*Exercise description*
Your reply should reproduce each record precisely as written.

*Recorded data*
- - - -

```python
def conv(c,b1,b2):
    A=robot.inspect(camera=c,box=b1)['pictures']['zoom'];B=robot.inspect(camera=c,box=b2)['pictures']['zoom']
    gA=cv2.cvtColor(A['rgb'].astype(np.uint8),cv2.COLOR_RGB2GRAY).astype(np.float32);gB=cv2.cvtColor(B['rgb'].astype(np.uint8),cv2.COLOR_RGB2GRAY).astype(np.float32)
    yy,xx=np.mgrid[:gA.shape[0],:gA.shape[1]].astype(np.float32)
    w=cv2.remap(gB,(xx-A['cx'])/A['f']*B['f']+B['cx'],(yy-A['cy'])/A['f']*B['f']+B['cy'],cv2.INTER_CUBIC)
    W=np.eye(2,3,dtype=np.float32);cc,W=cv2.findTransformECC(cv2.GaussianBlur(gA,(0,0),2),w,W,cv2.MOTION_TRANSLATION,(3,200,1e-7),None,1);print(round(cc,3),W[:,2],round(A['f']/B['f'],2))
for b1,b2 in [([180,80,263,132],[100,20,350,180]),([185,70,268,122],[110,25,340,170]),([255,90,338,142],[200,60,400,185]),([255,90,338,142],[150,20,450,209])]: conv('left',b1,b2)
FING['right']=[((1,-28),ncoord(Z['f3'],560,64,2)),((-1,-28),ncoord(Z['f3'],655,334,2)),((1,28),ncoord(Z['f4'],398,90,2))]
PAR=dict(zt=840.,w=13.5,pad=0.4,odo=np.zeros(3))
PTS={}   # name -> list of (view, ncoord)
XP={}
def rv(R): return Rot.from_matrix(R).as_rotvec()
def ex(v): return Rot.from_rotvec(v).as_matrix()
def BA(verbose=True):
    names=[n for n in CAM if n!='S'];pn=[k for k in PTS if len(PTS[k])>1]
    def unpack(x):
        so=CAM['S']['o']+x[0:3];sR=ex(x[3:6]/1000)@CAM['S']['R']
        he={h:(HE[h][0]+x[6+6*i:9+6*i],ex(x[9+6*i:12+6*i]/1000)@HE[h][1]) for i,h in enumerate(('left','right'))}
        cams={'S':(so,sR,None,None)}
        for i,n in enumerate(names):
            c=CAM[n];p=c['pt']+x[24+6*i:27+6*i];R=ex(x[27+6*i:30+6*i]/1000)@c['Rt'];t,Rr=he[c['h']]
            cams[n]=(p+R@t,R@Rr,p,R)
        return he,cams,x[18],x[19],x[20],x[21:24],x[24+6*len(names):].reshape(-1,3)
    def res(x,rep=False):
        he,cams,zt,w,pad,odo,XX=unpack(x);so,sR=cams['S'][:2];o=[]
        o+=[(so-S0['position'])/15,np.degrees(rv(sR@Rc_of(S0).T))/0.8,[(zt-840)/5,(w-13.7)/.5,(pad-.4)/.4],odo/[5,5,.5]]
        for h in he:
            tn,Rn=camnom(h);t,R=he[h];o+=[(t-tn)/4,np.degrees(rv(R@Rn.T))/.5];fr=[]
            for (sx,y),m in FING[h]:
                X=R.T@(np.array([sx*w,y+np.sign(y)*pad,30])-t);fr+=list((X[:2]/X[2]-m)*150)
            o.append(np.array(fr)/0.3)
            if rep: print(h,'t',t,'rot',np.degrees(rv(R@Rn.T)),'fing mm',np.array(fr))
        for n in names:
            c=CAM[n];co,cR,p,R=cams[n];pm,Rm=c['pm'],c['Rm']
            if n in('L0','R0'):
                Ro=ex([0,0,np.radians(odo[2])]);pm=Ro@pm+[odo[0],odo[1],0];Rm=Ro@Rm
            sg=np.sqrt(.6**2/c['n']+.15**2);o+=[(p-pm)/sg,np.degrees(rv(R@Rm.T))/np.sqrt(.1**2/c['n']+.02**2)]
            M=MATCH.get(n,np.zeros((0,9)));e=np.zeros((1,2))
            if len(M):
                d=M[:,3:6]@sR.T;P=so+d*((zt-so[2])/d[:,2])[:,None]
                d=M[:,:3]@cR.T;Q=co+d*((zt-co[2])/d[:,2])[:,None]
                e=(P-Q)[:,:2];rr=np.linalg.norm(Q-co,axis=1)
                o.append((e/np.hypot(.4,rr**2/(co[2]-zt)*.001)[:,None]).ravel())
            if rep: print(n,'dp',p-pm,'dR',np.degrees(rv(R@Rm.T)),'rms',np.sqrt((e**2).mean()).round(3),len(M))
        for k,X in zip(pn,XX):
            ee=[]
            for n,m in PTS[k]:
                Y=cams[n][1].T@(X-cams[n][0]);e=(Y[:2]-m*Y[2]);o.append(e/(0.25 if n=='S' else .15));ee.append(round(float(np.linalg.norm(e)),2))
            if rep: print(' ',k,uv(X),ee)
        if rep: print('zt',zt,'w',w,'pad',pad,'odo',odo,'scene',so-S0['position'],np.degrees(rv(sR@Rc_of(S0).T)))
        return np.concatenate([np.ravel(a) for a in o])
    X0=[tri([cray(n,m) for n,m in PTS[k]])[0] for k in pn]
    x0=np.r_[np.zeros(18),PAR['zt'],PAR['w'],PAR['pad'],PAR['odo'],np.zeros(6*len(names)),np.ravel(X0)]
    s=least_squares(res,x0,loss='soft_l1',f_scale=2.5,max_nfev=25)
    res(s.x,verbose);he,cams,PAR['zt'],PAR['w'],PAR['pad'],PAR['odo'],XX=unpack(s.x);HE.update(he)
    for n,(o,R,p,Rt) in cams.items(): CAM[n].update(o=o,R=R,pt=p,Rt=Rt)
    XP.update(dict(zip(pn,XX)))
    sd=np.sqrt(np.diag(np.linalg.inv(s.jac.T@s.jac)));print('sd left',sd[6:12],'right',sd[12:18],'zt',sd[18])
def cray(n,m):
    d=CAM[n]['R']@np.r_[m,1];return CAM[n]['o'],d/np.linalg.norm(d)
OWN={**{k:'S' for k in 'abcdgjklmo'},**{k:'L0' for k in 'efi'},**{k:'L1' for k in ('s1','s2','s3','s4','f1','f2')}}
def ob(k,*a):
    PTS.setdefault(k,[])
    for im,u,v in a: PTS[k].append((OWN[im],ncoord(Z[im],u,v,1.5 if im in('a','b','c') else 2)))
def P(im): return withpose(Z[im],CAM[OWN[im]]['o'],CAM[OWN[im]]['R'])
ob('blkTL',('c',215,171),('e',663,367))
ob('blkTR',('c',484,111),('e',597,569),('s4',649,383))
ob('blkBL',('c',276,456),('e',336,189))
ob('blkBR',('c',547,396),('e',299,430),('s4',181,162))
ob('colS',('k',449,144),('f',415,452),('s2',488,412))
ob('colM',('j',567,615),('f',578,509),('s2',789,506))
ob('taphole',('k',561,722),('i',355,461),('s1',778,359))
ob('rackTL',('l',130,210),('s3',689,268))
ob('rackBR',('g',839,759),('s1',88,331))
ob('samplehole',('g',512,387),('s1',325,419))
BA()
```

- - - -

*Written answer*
```python
def conv(c,b1,b2):
    A=robot.inspect(camera=c,box=b1)['pictures']['zoom'];B=robot.inspect(camera=c,box=b2)['pictures']['zoom']
    gA=cv2.cvtColor(A['rgb'].astype(np.uint8),cv2.COLOR_RGB2GRAY).astype(np.float32);gB=cv2.cvtColor(B['rgb'].astype(np.uint8),cv2.COLOR_RGB2GRAY).astype(np.float32)
    yy,xx=np.mgrid[:gA.shape[0],:gA.shape[1]].astype(np.float32)
    w=cv2.remap(gB,(xx-A['cx'])/A['f']*B['f']+B['cx'],(yy-A['cy'])/A['f']*B['f']+B['cy'],cv2.INTER_CUBIC)
    W=np.eye(2,3,dtype=np.float32);cc,W=cv2.findTransformECC(cv2.GaussianBlur(gA,(0,0),2),w,W,cv2.MOTION_TRANSLATION,(3,200,1e-7),None,1);print(round(cc,3),W[:,2],round(A['f']/B['f'],2))
for b1,b2 in [([180,80,263,132],[100,20,350,180]),([185,70,268,122],[110,25,340,170]),([255,90,338,142],[200,60,400,185]),([255,90,338,142],[150,20,450,209])]: conv('left',b1,b2)
FING['right']=[((1,-28),ncoord(Z['f3'],560,64,2)),((-1,-28),ncoord(Z['f3'],655,334,2)),((1,28),ncoord(Z['f4'],398,90,2))]
PAR=dict(zt=840.,w=13.5,pad=0.4,odo=np.zeros(3))
PTS={}   # name -> list of (view, ncoord)
XP={}
def rv(R): return Rot.from_matrix(R).as_rotvec()
def ex(v): return Rot.from_rotvec(v).as_matrix()
def BA(verbose=True):
    names=[n for n in CAM if n!='S'];pn=[k for k in PTS if len(PTS[k])>1]
    def unpack(x):
        so=CAM['S']['o']+x[0:3];sR=ex(x[3:6]/1000)@CAM['S']['R']
        he={h:(HE[h][0]+x[6+6*i:9+6*i],ex(x[9+6*i:12+6*i]/1000)@HE[h][1]) for i,h in enumerate(('left','right'))}
        cams={'S':(so,sR,None,None)}
        for i,n in enumerate(names):
            c=CAM[n];p=c['pt']+x[24+6*i:27+6*i];R=ex(x[27+6*i:30+6*i]/1000)@c['Rt'];t,Rr=he[c['h']]
            cams[n]=(p+R@t,R@Rr,p,R)
        return he,cams,x[18],x[19],x[20],x[21:24],x[24+6*len(names):].reshape(-1,3)
    def res(x,rep=False):
        he,cams,zt,w,pad,odo,XX=unpack(x);so,sR=cams['S'][:2];o=[]
        o+=[(so-S0['position'])/15,np.degrees(rv(sR@Rc_of(S0).T))/0.8,[(zt-840)/5,(w-13.7)/.5,(pad-.4)/.4],odo/[5,5,.5]]
        for h in he:
            tn,Rn=camnom(h);t,R=he[h];o+=[(t-tn)/4,np.degrees(rv(R@Rn.T))/.5];fr=[]
            for (sx,y),m in FING[h]:
                X=R.T@(np.array([sx*w,y+np.sign(y)*pad,30])-t);fr+=list((X[:2]/X[2]-m)*150)
            o.append(np.array(fr)/0.3)
            if rep: print(h,'t',t,'rot',np.degrees(rv(R@Rn.T)),'fing mm',np.array(fr))
        for n in names:
            c=CAM[n];co,cR,p,R=cams[n];pm,Rm=c['pm'],c['Rm']
            if n in('L0','R0'):
                Ro=ex([0,0,np.radians(odo[2])]);pm=Ro@pm+[odo[0],odo[1],0];Rm=Ro@Rm
            sg=np.sqrt(.6**2/c['n']+.15**2);o+=[(p-pm)/sg,np.degrees(rv(R@Rm.T))/np.sqrt(.1**2/c['n']+.02**2)]
            M=MATCH.get(n,np.zeros((0,9)));e=np.zeros((1,2))
            if len(M):
                d=M[:,3:6]@sR.T;P=so+d*((zt-so[2])/d[:,2])[:,None]
                d=M[:,:3]@cR.T;Q=co+d*((zt-co[2])/d[:,2])[:,None]
                e=(P-Q)[:,:2];rr=np.linalg.norm(Q-co,axis=1)
                o.append((e/np.hypot(.4,rr**2/(co[2]-zt)*.001)[:,None]).ravel())
            if rep: print(n,'dp',p-pm,'dR',np.degrees(rv(R@Rm.T)),'rms',np.sqrt((e**2).mean()).round(3),len(M))
        for k,X in zip(pn,XX):
            ee=[]
            for n,m in PTS[k]:
                Y=cams[n][1].T@(X-cams[n][0]);e=(Y[:2]-m*Y[2]);o.append(e/(0.25 if n=='S' else .15));ee.append(round(float(np.linalg.norm(e)),2))
            if rep: print(' ',k,uv(X),ee)
        if rep: print('zt',zt,'w',w,'pad',pad,'odo',odo,'scene',so-S0['position'],np.degrees(rv(sR@Rc_of(S0).T)))
        return np.concatenate([np.ravel(a) for a in o])
    X0=[tri([cray(n,m) for n,m in PTS[k]])[0] for k in pn]
    x0=np.r_[np.zeros(18),PAR['zt'],PAR['w'],PAR['pad'],PAR['odo'],np.zeros(6*len(names)),np.ravel(X0)]
    s=least_squares(res,x0,loss='soft_l1',f_scale=2.5,max_nfev=25)
    res(s.x,verbose);he,cams,PAR['zt'],PAR['w'],PAR['pad'],PAR['odo'],XX=unpack(s.x);HE.update(he)
    for n,(o,R,p,Rt) in cams.items(): CAM[n].update(o=o,R=R,pt=p,Rt=Rt)
    XP.update(dict(zip(pn,XX)))
    sd=np.sqrt(np.diag(np.linalg.inv(s.jac.T@s.jac)));print('sd left',sd[6:12],'right',sd[12:18],'zt',sd[18])
def cray(n,m):
    d=CAM[n]['R']@np.r_[m,1];return CAM[n]['o'],d/np.linalg.norm(d)
OWN={**{k:'S' for k in 'abcdgjklmo'},**{k:'L0' for k in 'efi'},**{k:'L1' for k in ('s1','s2','s3','s4','f1','f2')}}
def ob(k,*a):
    PTS.setdefault(k,[])
    for im,u,v in a: PTS[k].append((OWN[im],ncoord(Z[im],u,v,1.5 if im in('a','b','c') else 2)))
def P(im): return withpose(Z[im],CAM[OWN[im]]['o'],CAM[OWN[im]]['R'])
ob('blkTL',('c',215,171),('e',663,367))
ob('blkTR',('c',484,111),('e',597,569),('s4',649,383))
ob('blkBL',('c',276,456),('e',336,189))
ob('blkBR',('c',547,396),('e',299,430),('s4',181,162))
ob('colS',('k',449,144),('f',415,452),('s2',488,412))
ob('colM',('j',567,615),('f',578,509),('s2',789,506))
ob('taphole',('k',561,722),('i',355,461),('s1',778,359))
ob('rackTL',('l',130,210),('s3',689,268))
ob('rackBR',('g',839,759),('s1',88,331))
ob('samplehole',('g',512,387),('s1',325,419))
BA()
```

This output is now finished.